Банколен остановился у стола, наклонил голову и рассеянно дергал шнур от лампы, так что свет то включался, то гас. Казалось, он вспомнил, что курит в комнате, где находится покойник, и убрал сигару. Килар решительно поднялся и, прихрамывая, приблизился к гробу.

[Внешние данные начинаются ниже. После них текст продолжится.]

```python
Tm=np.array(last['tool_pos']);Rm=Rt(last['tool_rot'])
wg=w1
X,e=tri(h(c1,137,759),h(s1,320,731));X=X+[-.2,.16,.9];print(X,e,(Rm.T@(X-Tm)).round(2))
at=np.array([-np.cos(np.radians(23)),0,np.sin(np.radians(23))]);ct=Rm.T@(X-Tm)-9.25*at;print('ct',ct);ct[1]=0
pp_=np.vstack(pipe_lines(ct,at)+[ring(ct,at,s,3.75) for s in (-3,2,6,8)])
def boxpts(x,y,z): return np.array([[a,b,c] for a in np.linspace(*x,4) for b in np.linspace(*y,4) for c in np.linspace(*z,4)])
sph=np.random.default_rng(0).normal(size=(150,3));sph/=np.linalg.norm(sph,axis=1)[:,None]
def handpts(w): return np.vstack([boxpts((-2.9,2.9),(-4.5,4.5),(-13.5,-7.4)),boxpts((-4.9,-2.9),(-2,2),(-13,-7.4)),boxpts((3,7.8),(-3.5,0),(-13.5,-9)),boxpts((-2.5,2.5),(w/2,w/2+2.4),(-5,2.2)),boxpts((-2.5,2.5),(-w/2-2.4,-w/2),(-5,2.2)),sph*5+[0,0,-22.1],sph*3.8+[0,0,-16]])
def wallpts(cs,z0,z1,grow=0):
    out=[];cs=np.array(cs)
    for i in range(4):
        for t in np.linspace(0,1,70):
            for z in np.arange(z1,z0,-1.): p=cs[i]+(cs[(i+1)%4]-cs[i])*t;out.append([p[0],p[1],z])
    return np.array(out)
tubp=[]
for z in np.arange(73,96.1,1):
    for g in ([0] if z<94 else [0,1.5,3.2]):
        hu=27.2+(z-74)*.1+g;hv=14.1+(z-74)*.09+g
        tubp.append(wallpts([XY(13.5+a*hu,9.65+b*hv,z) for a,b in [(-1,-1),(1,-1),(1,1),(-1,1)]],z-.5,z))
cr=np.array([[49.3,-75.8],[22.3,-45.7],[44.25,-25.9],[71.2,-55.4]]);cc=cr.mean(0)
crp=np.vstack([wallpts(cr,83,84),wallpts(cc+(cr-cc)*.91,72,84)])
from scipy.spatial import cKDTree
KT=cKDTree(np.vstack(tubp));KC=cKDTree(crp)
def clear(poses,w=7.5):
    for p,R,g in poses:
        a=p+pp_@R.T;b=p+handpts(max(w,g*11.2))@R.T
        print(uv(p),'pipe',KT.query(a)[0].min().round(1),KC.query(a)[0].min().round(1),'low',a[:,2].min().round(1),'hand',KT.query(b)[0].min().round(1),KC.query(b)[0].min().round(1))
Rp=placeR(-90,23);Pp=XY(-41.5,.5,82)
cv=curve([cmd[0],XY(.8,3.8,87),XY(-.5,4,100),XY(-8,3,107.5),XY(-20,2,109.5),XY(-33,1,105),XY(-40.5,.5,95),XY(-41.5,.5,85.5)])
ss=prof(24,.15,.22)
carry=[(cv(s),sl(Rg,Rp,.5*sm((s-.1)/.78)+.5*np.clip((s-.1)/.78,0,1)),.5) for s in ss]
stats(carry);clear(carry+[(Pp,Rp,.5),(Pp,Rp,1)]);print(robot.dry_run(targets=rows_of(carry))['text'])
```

— Мне следовало бы простить его, — сказал он, — но я не в силах это сделать. Будь ты проклят! — Он потряс кулаком перед лицом мертвого. — Ты не посмел встретиться с ним лицом к лицу! Ты нанес удар сзади, исподтишка, как обычный вор… Он не боялся умереть, это ты притворялся… Если бы я знал, я сам бы убил тебя! — Адвокат воздел свои костлявые руки, затем в бессильном гневе уронил их. Он обернулся к Банколену: — Я начинаю все понимать, месье, и хочу… принести вам благодарность от имени всех Салиньи. — Он закусил губу, этот старый гриф, и начал раскачивать головой из стороны в сторону. — Вздор! Это бессмысленно! Просто я разволновался… Обычно я не… Это очень много для меня значит, понимаете! И теперь я понимаю… Этот совок! Совок был его символом. Это была его печать, его подпись…
— Месье Килар, — мягко осведомился Банколен, — вы в этом уверены?
— В чем?
— Вспомните вопрос, месье, который я задал вам вчера, — не находили ли вы в ящичке для лекарств в ванной мадам Килар совка?
Глаза Килара подернулись пленкой. И опять послышался этот шуршащий звук, как у гремучей змеи.
— Что вы хотите сказать?
— По словам мадам Луизы, в ванной комнате она видела Лорана. В это время Лоран в облике Салиньи находился с Вотрелем в другой комнате. Она не могла видеть Лорана. Так кого же она видела?